In a riffle on the “dogs playing cards” theme, the Star Shoe Store of Coalinga, California, issued a glass paperweight with two dogs in a card game with a monkey.  The canines seem annoyed at the antics of the rhesus and the admonition is twice repeated on the weight:  “No Monkeying.”

The last two examples appear linked.  The first is a modern ad for “Gorilla Tape” featuring the face of a formidable looking ape holding a box of the product, said to be “incredibly strong.”  A second tape ad is from “Bear Tape Brand.”  Instead of showing us a bear, however, it features a cartoonish gorilla bending a pipe.  

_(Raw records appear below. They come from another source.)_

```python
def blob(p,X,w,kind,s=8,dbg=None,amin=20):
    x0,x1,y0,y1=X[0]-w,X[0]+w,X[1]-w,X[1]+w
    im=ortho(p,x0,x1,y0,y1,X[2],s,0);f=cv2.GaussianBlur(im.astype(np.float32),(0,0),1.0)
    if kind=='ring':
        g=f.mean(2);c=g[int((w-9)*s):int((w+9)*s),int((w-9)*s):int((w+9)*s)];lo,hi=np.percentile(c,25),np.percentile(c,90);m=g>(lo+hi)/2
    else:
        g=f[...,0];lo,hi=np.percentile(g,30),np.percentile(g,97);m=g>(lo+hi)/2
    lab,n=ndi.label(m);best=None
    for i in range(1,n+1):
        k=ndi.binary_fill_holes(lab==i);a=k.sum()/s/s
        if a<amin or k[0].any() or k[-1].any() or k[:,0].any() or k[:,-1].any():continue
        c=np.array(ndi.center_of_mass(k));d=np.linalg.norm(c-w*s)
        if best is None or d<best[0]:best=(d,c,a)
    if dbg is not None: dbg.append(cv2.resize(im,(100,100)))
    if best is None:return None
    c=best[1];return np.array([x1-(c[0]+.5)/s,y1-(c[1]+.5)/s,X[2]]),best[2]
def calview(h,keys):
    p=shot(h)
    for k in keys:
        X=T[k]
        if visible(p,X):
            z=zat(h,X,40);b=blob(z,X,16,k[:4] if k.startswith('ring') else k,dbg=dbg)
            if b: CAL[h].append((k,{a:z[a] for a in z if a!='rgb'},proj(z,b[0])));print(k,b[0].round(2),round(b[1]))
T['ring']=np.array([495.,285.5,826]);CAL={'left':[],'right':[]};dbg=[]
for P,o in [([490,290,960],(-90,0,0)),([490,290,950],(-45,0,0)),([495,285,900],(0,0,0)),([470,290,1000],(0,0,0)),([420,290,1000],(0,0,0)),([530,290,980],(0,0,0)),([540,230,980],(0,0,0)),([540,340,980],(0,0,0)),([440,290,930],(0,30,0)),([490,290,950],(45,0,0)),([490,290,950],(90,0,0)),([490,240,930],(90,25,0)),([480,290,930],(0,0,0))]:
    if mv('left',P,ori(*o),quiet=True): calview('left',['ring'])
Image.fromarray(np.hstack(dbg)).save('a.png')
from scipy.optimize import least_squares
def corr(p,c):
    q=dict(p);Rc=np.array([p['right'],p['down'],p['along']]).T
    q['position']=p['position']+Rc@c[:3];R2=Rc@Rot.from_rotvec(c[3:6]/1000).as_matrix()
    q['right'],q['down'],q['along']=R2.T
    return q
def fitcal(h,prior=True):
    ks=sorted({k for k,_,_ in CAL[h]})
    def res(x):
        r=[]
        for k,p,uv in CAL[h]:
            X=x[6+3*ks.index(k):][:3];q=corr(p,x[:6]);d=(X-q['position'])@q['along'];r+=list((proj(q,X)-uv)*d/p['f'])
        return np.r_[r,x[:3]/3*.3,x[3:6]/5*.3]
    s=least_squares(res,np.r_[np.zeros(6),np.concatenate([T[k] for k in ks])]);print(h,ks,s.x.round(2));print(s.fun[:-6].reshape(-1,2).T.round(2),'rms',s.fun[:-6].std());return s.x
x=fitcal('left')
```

The ad, it seems evident, is a spoof on Gorilla Tape as it describes this simian as a native of West Africa and the Congo, gives its dimensions and ends by saying:  “It beats its chest when excited and can be extremely dangerous when aroused.”   Bear Tape was an Australian-made line that featured a “teddy bear”  figure in its advertising.  While the Aussie boardroom may have been chuckling at this joke,  Gorilla Tape executives likely were not laughing.

There they are — eleven examples of the monkeys in advertising.  Everything from whiskey and beer to gargling oil, pumice soap, and tape. “Monkey business” is defined in the dictionary as “frivolous or mischievous behavior, trickery.”  But “monkeys IN business” — that is something else again.